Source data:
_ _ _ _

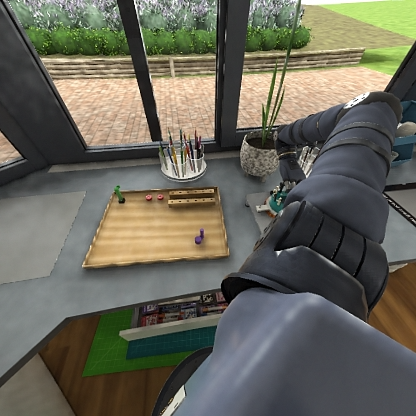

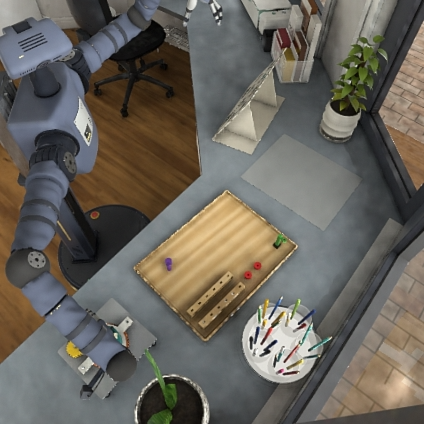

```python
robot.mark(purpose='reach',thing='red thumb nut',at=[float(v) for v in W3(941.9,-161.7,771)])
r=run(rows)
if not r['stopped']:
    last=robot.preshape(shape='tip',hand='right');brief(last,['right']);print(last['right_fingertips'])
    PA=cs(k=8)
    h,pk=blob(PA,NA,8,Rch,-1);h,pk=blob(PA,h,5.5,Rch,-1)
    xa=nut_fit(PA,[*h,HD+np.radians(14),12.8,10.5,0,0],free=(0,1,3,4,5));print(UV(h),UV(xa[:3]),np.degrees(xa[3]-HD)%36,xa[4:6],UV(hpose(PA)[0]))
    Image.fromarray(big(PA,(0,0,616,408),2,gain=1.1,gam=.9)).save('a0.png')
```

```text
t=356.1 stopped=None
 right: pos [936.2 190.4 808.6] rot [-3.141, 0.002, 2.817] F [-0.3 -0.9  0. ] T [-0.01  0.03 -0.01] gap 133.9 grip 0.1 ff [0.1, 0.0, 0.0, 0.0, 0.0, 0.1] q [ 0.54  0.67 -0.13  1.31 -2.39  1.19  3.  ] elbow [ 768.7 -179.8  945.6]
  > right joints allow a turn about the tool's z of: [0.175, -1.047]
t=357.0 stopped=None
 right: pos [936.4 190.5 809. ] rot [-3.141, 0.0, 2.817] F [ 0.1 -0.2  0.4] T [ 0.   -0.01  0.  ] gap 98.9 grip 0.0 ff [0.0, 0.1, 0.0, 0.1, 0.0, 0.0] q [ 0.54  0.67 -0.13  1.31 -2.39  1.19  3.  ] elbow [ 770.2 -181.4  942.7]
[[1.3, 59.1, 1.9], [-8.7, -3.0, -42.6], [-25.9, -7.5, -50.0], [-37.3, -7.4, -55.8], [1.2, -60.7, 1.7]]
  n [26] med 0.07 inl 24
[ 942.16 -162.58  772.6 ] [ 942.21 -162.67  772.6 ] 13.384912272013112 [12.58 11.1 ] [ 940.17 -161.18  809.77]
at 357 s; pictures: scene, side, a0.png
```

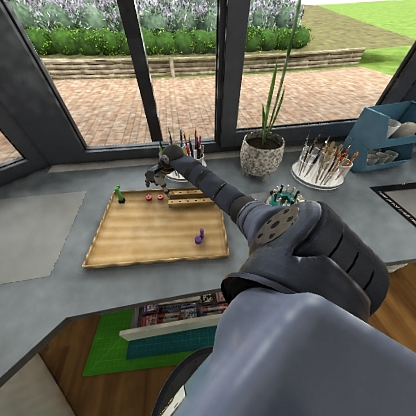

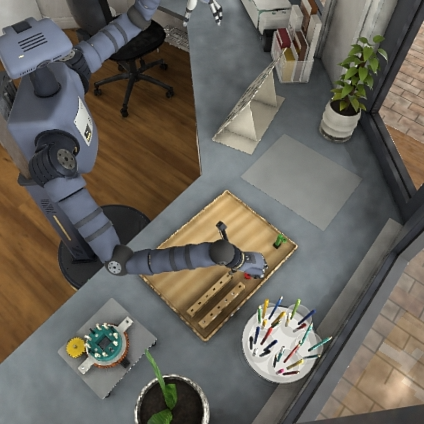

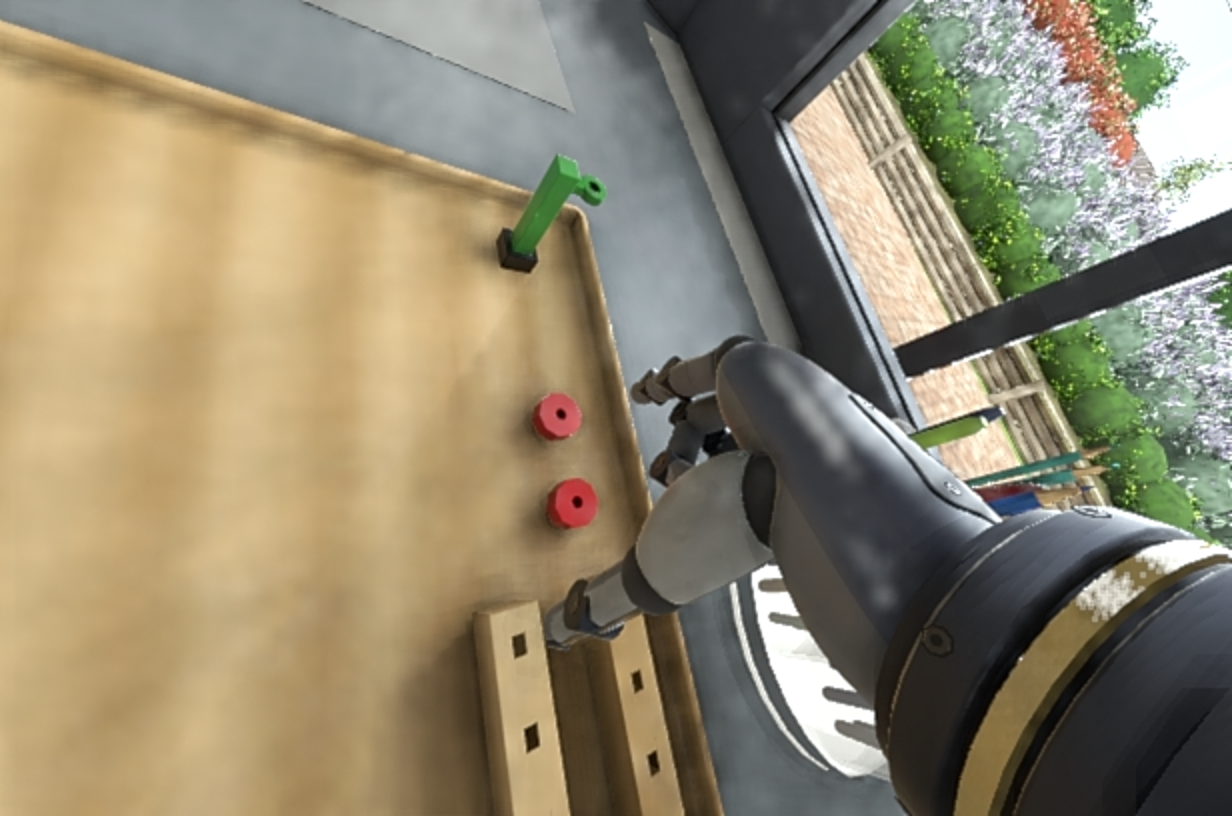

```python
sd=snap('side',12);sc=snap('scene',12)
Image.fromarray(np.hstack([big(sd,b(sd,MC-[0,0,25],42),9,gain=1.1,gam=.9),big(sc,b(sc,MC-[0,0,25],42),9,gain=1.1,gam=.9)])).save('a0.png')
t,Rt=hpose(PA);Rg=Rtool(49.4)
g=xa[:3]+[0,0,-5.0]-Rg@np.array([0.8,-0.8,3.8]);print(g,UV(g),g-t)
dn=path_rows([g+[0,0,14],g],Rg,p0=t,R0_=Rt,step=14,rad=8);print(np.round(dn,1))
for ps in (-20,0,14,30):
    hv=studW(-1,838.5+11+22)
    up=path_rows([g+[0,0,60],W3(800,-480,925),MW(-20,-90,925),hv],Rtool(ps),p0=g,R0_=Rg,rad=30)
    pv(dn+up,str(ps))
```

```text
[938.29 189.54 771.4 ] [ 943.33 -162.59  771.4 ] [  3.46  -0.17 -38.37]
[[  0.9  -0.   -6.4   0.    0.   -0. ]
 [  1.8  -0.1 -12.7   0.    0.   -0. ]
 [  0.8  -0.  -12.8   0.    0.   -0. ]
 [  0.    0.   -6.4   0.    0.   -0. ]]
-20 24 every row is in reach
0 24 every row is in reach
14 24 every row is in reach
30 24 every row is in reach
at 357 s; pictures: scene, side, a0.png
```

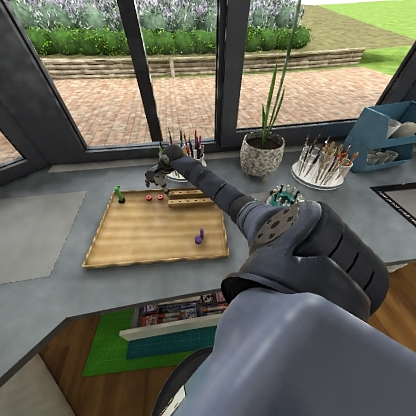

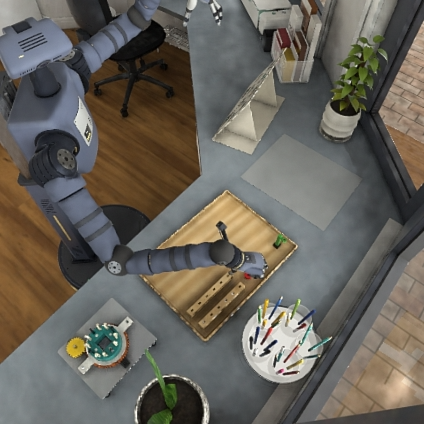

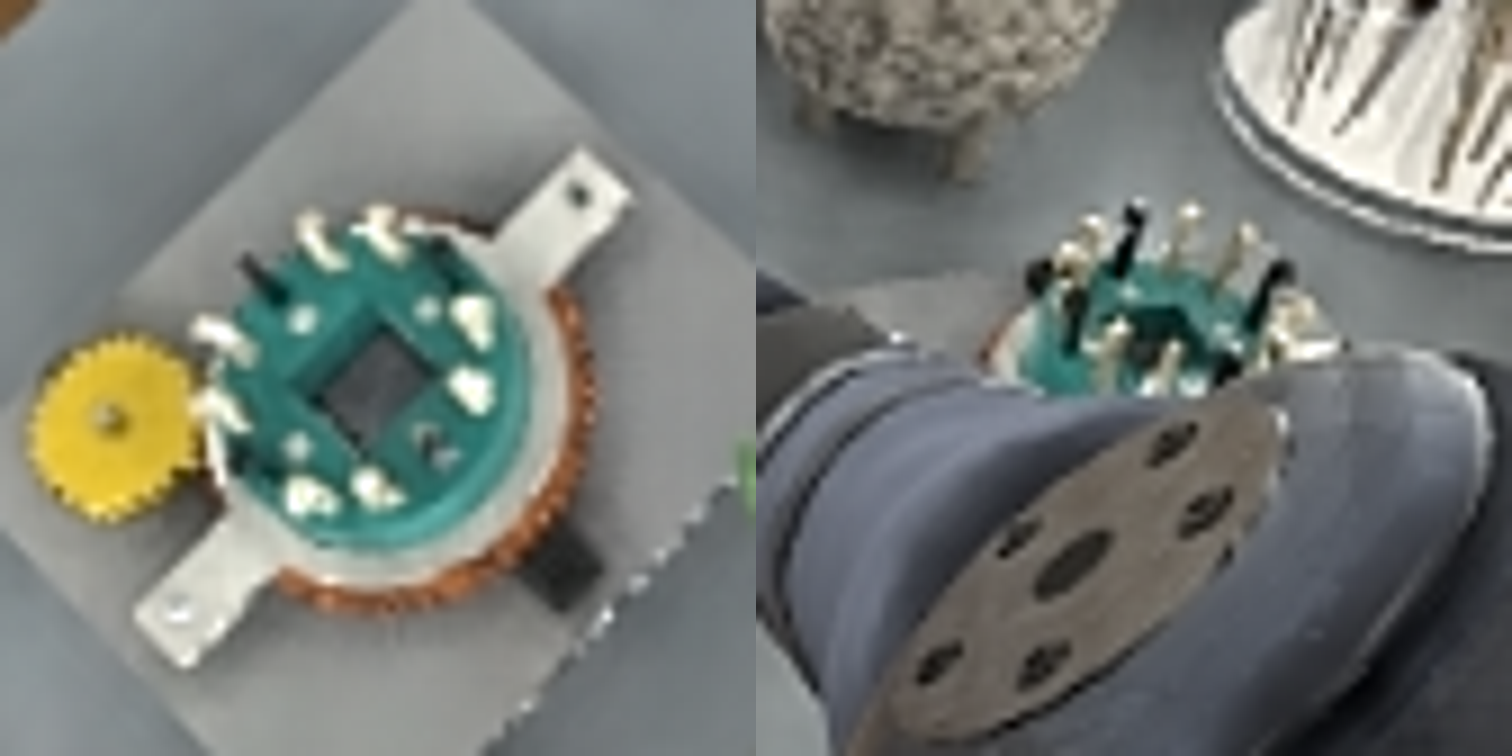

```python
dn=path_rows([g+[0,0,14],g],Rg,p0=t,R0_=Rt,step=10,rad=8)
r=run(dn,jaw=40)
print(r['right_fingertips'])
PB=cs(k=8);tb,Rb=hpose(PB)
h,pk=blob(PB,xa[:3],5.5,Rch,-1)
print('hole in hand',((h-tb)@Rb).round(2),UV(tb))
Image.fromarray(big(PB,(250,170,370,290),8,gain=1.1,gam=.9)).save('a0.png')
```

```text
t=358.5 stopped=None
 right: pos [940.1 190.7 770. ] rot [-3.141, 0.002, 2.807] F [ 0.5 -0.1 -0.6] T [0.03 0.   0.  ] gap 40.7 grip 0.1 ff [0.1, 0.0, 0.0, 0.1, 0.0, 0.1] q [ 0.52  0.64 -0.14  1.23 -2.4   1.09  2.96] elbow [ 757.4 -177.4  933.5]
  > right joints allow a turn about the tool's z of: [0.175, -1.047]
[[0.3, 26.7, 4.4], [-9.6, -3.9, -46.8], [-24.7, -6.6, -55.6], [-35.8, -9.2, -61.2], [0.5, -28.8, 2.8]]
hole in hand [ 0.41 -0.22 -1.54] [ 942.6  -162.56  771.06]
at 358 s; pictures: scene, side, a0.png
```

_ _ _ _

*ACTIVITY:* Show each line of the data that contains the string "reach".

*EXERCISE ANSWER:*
robot.mark(purpose='reach',thing='red thumb nut',at=[float(v) for v in W3(941.9,-161.7,771)])
-20 24 every row is in reach
0 24 every row is in reach
14 24 every row is in reach
30 24 every row is in reach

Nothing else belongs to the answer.